Highlights & Insights¶
- Elegant decoupling: Rather than attempting end-to-end mesh generation from heterogeneous point clouds in a single step, the problem is decomposed into "distribution recovery" and "mesh generation" — each addressed by the most suitable generative paradigm (diffusion vs. autoregression). This cascaded design philosophy is broadly applicable to other cross-modal generation tasks.
- Clever densification bottleneck: Densifying the sparse grid at the sparse VAE bottleneck enables the decoder to simultaneously observe occupied and unoccupied regions for shape reasoning.
- Intermediate output is already state-of-the-art: The recovered point clouds, serving merely as an intermediate representation within the framework, already achieve SOTA performance on the building point cloud completion benchmark.
Limitations & Future Work¶
- Limited geometric diversity in datasets: Publicly available building datasets are skewed toward simple geometries; the framework's capacity to model complex structures (e.g., Gothic architecture, irregular morphologies) remains limited.
- No exploitation of height/geographic priors: Physical constraints (e.g., gravity, symmetry) and geospatial information are not utilized.
- Inference speed not reported: The cascaded pipeline of diffusion sampling and autoregressive decoding may be slow.
- Evaluation is confined to The Hague/Rotterdam datasets; geographic generalizability is unknown.
Related Work & Insights¶
- MeshAnything series: The paradigm of autoregressive mesh generation from point clouds is rapidly evolving; this work demonstrates the decisive influence of input point cloud quality on mesh quality.
- XCube: A hierarchical sparse VAE + diffusion framework for 3D generation; this paper extends it with conditioning and densification operations.
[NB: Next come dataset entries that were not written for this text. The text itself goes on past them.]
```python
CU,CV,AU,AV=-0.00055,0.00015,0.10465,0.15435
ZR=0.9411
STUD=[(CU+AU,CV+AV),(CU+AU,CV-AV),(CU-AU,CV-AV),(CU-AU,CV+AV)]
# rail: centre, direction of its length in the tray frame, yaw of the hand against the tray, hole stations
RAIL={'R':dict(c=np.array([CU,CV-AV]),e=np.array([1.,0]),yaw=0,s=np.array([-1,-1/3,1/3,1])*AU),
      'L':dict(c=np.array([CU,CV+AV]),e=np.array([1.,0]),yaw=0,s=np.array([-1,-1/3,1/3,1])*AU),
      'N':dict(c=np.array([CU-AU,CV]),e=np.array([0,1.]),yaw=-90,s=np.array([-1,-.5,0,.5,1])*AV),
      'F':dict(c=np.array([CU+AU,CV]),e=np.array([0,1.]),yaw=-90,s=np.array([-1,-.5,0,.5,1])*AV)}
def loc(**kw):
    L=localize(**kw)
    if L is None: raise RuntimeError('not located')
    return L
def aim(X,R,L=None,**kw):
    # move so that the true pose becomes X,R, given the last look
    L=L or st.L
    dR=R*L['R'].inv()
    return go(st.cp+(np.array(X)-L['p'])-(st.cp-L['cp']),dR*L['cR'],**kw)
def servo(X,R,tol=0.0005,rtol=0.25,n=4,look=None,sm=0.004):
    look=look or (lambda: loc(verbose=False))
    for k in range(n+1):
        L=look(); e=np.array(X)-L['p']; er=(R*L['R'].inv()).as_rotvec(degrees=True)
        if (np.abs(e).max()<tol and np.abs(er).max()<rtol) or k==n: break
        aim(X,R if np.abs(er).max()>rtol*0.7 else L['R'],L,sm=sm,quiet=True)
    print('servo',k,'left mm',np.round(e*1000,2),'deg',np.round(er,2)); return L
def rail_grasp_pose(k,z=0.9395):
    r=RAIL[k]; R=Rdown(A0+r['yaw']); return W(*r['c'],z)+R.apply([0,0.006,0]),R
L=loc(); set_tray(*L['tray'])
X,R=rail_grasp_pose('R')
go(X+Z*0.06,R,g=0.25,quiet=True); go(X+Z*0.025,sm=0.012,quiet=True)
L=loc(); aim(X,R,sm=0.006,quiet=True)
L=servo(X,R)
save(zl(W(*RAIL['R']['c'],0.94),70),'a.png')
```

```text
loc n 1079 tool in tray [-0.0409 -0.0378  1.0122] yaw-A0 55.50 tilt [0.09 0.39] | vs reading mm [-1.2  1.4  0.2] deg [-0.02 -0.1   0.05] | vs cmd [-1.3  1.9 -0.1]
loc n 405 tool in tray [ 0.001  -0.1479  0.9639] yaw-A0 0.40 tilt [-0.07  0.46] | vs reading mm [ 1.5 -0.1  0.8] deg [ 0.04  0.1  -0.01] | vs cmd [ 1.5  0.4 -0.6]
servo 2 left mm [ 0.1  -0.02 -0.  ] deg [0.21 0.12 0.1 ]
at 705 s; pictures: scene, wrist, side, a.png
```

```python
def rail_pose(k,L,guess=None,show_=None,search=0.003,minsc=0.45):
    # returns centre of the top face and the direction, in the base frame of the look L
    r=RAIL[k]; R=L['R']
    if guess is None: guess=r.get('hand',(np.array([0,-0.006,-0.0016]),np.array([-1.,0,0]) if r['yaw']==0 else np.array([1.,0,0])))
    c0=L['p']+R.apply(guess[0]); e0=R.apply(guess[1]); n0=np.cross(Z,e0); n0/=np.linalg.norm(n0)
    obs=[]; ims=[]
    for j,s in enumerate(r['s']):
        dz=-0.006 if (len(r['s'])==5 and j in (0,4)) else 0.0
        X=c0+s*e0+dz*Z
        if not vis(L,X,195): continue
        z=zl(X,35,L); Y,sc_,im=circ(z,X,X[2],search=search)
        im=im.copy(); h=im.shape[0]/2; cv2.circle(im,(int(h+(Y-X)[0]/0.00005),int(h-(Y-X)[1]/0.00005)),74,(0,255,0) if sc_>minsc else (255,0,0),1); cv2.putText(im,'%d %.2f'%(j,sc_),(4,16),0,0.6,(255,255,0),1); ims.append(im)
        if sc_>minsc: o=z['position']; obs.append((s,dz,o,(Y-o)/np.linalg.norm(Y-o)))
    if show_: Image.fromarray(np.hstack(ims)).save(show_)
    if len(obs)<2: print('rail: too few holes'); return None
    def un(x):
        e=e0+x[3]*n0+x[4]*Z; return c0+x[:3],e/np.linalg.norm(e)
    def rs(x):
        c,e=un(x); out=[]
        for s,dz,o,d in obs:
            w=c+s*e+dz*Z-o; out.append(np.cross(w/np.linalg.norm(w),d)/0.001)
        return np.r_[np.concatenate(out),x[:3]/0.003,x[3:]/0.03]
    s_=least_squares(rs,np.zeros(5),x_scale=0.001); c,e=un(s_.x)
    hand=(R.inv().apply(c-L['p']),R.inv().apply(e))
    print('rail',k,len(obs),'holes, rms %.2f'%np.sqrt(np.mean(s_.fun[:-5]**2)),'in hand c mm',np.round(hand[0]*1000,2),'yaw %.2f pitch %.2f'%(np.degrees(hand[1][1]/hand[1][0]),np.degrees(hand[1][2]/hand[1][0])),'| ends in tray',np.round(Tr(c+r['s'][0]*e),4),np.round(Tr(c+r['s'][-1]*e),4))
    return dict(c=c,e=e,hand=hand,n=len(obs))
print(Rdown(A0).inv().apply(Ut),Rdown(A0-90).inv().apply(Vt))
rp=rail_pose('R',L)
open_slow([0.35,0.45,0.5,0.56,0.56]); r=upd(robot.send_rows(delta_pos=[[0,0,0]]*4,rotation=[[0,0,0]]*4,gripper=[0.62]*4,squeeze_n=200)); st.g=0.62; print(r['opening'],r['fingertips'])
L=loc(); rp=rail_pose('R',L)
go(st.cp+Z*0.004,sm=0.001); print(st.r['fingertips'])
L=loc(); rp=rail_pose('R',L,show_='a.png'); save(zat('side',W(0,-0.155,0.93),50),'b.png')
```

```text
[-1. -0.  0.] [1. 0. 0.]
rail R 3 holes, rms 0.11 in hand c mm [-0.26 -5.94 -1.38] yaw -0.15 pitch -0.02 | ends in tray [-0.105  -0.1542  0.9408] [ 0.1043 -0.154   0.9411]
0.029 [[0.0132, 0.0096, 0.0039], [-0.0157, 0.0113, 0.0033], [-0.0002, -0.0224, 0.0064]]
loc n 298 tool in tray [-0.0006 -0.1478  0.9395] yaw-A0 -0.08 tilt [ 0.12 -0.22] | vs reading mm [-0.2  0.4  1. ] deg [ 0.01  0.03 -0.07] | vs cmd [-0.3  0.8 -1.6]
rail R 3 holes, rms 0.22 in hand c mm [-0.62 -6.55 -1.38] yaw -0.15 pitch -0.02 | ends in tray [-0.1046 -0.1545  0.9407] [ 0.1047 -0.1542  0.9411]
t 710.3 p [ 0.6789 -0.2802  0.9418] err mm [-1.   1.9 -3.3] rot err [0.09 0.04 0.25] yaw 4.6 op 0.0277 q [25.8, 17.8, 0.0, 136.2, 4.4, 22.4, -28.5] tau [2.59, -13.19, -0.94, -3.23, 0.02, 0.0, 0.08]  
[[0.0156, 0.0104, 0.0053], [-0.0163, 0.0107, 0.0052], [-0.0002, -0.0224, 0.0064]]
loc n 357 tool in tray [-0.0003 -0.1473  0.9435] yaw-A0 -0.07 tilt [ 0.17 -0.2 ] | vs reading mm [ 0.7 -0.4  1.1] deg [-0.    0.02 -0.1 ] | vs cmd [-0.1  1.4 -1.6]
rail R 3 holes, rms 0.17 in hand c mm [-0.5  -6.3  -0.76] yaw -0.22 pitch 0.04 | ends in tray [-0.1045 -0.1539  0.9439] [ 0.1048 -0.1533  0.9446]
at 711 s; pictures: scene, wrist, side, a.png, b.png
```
- Loosely-coupled cascades: Decomposing the generation process into probabilistically independent sub-stages, each handled by the most suitable generative model — this "divide and conquer" strategy merits broader adoption in 3D generation tasks.
Rating¶
⭐⭐⭐⭐ — Elegant framework design with impressive generalization across three point cloud distributions; the intermediate output alone achieves SOTA, though the application domain is relatively specialized.